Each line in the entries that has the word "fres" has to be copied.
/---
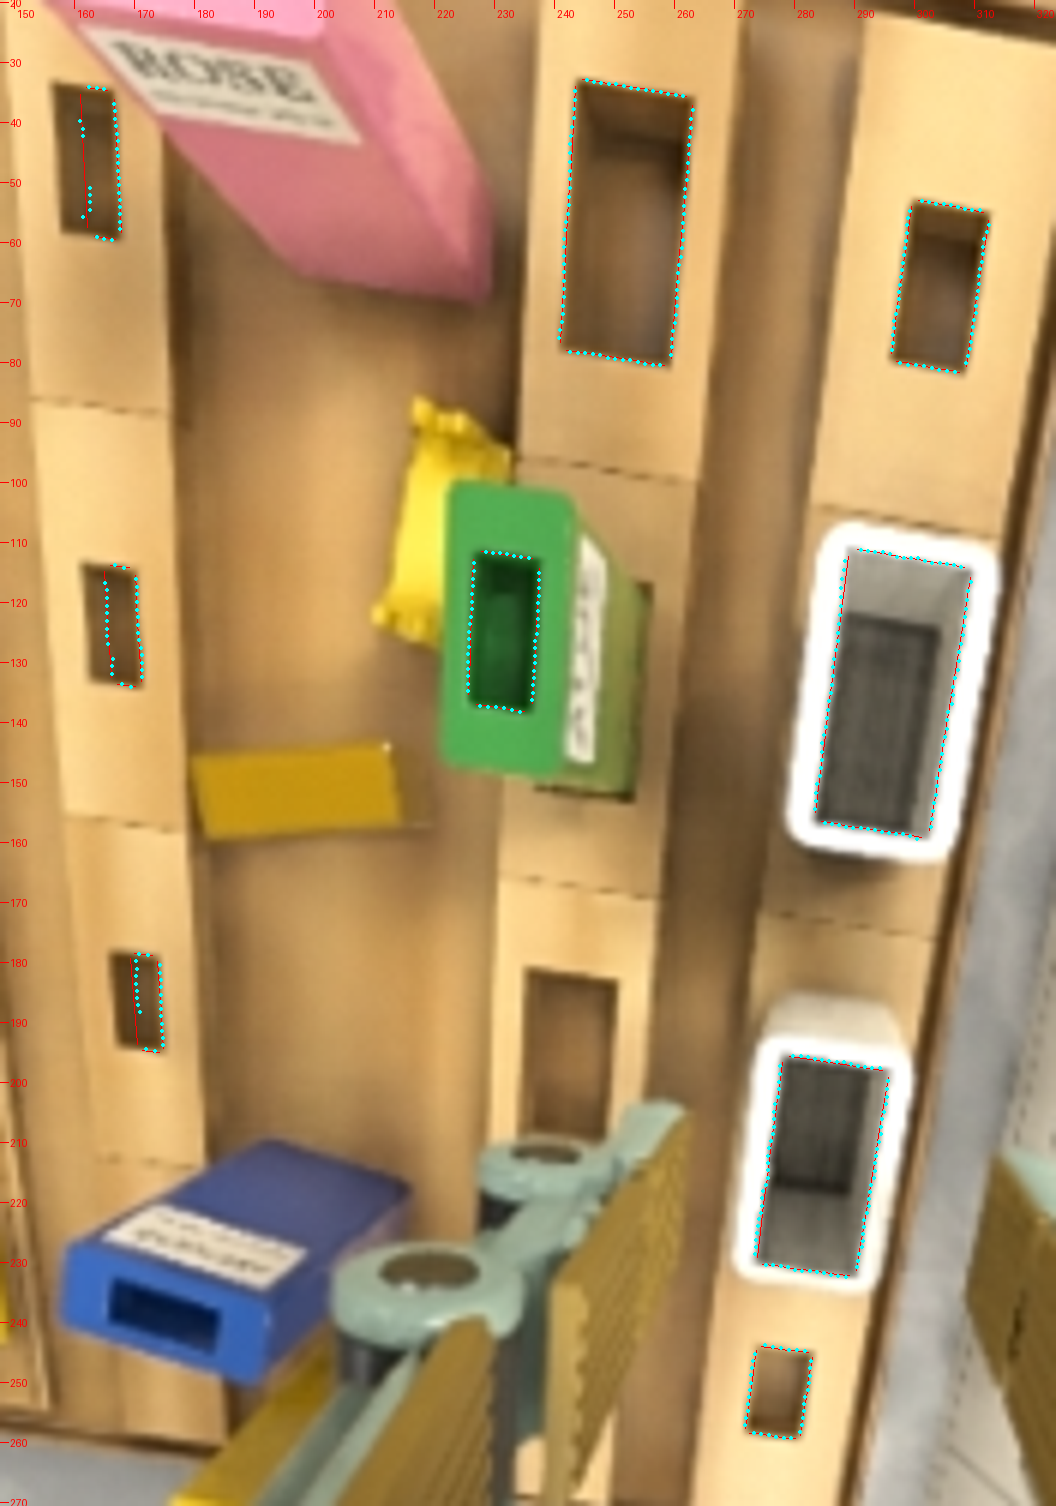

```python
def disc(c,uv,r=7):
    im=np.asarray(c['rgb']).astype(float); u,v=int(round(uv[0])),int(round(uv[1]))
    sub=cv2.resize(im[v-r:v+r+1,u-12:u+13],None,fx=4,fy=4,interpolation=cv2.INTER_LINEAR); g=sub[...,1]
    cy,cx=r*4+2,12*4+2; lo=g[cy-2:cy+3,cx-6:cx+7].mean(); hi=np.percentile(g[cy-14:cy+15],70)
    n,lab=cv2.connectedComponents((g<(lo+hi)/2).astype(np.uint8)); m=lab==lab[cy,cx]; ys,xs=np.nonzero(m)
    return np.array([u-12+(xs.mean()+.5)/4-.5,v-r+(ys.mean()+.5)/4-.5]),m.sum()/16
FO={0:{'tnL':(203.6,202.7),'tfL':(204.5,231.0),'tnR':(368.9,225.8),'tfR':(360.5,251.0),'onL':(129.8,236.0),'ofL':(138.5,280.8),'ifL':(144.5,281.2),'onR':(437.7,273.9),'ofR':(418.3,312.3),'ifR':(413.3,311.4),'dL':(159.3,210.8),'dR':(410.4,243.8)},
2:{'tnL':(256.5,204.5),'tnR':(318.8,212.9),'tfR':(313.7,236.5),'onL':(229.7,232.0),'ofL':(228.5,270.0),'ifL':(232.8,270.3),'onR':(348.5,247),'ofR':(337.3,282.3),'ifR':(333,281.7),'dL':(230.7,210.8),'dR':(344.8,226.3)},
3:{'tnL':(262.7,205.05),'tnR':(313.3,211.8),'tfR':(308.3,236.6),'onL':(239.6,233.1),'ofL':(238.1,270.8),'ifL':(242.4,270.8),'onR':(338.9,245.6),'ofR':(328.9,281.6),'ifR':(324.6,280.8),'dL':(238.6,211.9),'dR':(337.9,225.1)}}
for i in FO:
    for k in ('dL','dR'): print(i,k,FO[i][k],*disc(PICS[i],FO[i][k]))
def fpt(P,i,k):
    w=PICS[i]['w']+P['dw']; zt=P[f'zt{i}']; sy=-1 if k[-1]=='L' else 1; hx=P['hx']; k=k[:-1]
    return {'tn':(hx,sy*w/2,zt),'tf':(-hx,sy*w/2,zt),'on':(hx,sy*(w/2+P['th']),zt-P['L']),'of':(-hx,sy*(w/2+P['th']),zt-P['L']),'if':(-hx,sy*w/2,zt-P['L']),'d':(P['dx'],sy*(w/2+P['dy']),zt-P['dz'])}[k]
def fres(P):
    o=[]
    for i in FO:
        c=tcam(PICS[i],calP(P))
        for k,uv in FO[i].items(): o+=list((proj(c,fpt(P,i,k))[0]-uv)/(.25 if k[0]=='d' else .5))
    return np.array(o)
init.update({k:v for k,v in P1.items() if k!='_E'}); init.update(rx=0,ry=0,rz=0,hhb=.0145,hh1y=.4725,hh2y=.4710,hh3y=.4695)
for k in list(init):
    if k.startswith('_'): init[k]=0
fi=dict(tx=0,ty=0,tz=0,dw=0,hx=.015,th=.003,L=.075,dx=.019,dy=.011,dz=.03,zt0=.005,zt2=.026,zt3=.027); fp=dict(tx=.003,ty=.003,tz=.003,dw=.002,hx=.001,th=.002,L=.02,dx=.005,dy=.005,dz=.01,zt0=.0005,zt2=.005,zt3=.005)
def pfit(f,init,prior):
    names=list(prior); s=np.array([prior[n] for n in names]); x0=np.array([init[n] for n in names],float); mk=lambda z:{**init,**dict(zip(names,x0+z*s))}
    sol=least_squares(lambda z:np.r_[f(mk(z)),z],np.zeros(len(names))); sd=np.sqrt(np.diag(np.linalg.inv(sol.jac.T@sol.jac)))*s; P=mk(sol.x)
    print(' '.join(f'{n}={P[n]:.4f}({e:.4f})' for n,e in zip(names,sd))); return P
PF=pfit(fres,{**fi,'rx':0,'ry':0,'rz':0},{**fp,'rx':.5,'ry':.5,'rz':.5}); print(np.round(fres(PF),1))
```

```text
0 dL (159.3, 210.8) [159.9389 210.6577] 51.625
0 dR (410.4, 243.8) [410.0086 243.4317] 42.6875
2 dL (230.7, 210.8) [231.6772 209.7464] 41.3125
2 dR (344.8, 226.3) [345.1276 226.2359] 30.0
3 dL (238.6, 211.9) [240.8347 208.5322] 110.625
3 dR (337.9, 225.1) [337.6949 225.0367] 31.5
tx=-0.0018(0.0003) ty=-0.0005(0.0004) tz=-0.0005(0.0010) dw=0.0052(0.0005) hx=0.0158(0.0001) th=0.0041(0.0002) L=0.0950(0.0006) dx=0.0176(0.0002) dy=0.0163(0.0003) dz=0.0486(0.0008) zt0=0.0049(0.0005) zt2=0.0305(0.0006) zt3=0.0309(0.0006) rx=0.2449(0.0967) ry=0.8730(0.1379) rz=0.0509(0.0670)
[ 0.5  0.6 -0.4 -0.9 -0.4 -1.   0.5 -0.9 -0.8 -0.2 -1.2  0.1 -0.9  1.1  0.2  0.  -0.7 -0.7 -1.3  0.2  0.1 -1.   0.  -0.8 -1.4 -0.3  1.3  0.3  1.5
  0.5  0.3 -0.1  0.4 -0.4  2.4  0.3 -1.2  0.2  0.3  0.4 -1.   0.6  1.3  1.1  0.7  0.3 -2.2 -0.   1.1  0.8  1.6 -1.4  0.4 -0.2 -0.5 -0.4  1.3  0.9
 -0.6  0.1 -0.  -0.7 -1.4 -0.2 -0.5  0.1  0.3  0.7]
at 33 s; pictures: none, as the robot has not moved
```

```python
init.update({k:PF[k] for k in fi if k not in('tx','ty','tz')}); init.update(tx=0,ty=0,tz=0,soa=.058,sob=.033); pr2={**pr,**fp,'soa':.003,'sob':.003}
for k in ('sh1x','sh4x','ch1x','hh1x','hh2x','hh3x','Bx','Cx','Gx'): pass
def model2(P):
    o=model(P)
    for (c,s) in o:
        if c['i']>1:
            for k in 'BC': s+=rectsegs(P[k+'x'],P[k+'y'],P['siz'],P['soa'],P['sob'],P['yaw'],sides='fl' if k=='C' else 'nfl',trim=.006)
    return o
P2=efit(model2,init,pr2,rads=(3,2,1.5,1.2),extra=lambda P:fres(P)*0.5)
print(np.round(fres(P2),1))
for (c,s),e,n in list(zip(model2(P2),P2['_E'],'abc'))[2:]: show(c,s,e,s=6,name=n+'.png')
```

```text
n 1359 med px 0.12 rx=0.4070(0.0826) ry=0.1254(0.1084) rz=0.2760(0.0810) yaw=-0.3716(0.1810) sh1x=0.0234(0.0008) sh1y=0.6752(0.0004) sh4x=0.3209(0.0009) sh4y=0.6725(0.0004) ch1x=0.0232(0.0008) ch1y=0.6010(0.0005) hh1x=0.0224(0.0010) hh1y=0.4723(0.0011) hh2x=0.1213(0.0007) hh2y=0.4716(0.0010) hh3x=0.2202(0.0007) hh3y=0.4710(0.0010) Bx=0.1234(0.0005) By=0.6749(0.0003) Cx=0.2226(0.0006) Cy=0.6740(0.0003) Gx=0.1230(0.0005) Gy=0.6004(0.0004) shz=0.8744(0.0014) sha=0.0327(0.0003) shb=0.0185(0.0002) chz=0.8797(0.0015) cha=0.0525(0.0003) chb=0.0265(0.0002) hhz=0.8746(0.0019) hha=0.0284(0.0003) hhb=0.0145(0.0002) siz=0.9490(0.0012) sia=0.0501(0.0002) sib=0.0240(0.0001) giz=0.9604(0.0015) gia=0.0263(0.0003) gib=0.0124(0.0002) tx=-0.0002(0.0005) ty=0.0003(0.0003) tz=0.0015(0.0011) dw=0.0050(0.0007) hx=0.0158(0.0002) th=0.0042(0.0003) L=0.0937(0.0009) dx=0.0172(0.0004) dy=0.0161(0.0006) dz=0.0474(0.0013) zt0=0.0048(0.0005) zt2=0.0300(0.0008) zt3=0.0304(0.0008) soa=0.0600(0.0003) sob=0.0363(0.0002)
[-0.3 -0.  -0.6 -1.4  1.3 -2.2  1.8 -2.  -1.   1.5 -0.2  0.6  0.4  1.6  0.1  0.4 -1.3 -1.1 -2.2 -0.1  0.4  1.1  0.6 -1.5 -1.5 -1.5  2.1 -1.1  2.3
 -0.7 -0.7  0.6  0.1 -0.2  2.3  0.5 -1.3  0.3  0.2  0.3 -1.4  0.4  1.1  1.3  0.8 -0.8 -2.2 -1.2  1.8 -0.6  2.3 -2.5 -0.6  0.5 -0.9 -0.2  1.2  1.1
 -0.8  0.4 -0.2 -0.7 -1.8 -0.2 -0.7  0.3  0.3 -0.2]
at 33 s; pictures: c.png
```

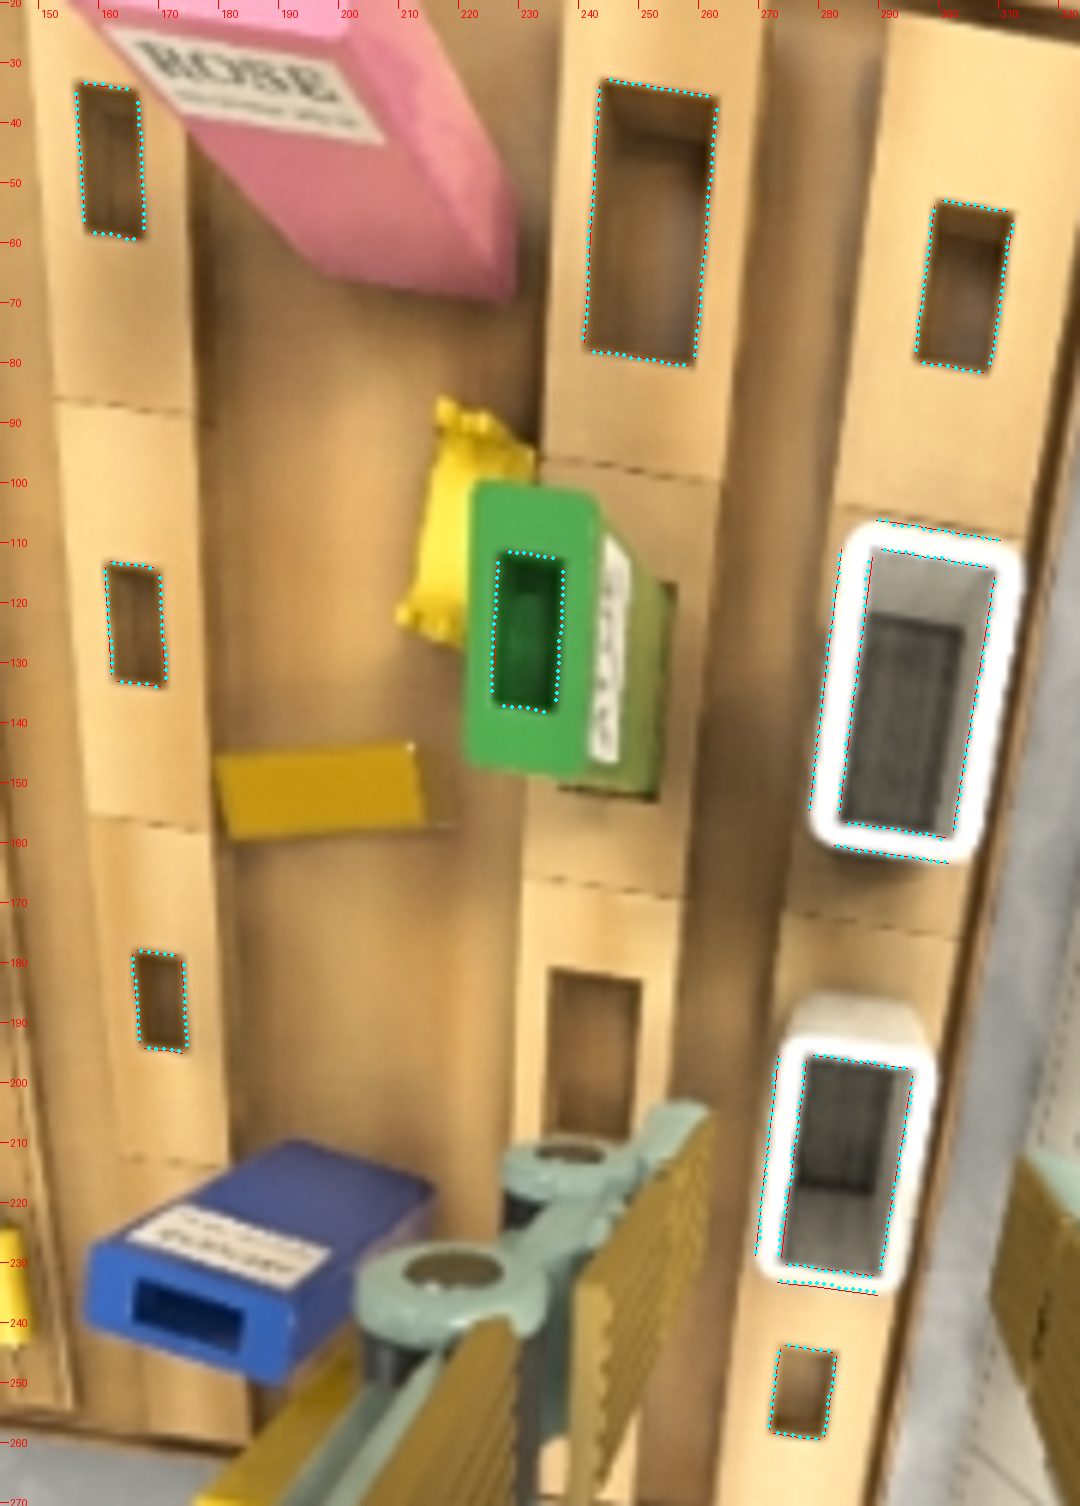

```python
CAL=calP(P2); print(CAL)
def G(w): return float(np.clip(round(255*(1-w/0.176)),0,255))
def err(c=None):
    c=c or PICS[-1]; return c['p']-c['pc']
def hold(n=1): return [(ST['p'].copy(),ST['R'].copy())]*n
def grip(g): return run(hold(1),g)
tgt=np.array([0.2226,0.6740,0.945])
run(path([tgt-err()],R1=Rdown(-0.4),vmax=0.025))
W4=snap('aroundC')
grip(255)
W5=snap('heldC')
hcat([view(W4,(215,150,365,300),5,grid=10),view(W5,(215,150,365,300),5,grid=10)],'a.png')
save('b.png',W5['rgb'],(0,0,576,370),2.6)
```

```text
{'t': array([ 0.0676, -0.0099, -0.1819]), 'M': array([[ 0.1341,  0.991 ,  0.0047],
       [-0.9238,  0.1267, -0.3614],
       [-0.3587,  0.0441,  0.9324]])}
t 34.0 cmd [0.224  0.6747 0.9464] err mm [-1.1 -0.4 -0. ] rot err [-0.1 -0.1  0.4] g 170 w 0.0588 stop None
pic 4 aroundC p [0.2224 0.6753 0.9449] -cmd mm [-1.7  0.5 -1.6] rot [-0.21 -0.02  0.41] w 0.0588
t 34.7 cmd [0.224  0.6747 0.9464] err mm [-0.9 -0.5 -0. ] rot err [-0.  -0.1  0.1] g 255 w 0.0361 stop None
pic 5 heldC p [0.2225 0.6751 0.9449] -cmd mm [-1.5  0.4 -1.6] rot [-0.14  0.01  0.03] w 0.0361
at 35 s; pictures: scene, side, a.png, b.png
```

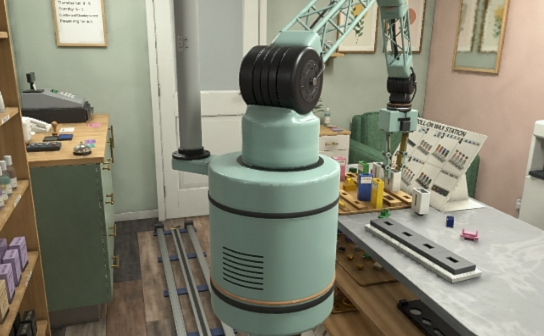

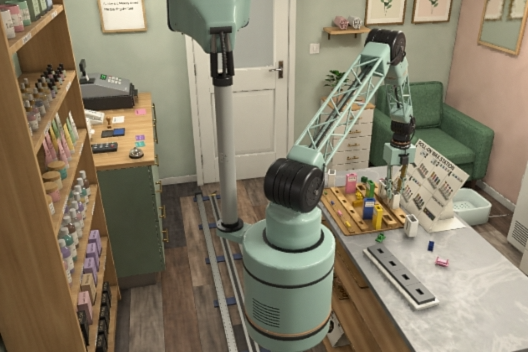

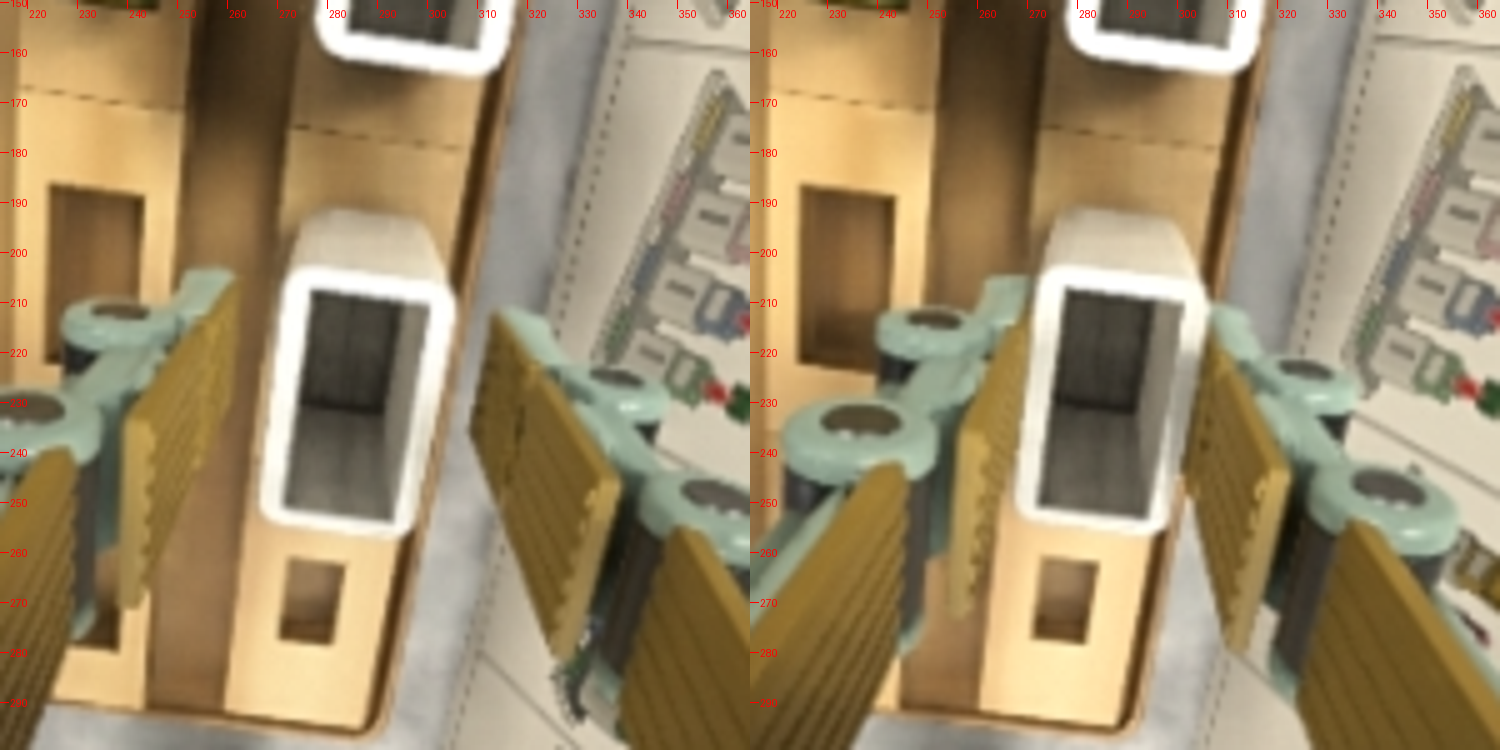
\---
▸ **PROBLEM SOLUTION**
def fres(P):
PF=pfit(fres,{**fi,'rx':0,'ry':0,'rz':0},{**fp,'rx':.5,'ry':.5,'rz':.5}); print(np.round(fres(PF),1))
P2=efit(model2,init,pr2,rads=(3,2,1.5,1.2),extra=lambda P:fres(P)*0.5)
print(np.round(fres(P2),1))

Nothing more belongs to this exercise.